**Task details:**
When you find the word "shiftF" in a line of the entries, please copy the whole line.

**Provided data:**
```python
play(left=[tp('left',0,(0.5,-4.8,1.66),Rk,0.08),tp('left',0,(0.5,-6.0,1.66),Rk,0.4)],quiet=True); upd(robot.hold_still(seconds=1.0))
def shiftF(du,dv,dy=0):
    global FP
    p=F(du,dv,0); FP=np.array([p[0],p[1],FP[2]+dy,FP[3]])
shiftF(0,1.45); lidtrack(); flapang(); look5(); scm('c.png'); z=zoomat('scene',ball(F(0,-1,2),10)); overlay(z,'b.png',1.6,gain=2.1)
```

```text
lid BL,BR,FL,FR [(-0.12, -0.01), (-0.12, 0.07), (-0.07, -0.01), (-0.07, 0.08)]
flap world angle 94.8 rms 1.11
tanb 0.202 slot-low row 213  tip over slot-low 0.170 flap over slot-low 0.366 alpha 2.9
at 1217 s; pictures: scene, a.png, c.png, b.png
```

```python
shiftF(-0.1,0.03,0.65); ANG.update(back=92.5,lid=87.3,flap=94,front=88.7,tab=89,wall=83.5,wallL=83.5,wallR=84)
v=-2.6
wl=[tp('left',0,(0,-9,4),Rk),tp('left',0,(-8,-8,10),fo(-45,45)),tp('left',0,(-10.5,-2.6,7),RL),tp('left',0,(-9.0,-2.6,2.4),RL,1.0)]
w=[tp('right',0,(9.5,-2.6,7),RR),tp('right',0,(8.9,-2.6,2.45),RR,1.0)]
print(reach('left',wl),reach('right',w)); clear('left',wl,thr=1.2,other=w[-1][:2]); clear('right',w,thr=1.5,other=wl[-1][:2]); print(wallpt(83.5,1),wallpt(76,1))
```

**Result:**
def shiftF(du,dv,dy=0):
shiftF(0,1.45); lidtrack(); flapang(); look5(); scm('c.png'); z=zoomat('scene',ball(F(0,-1,2),10)); overlay(z,'b.png',1.6,gain=2.1)
shiftF(-0.1,0.03,0.65); ANG.update(back=92.5,lid=87.3,flap=94,front=88.7,tab=89,wall=83.5,wallL=83.5,wallR=84)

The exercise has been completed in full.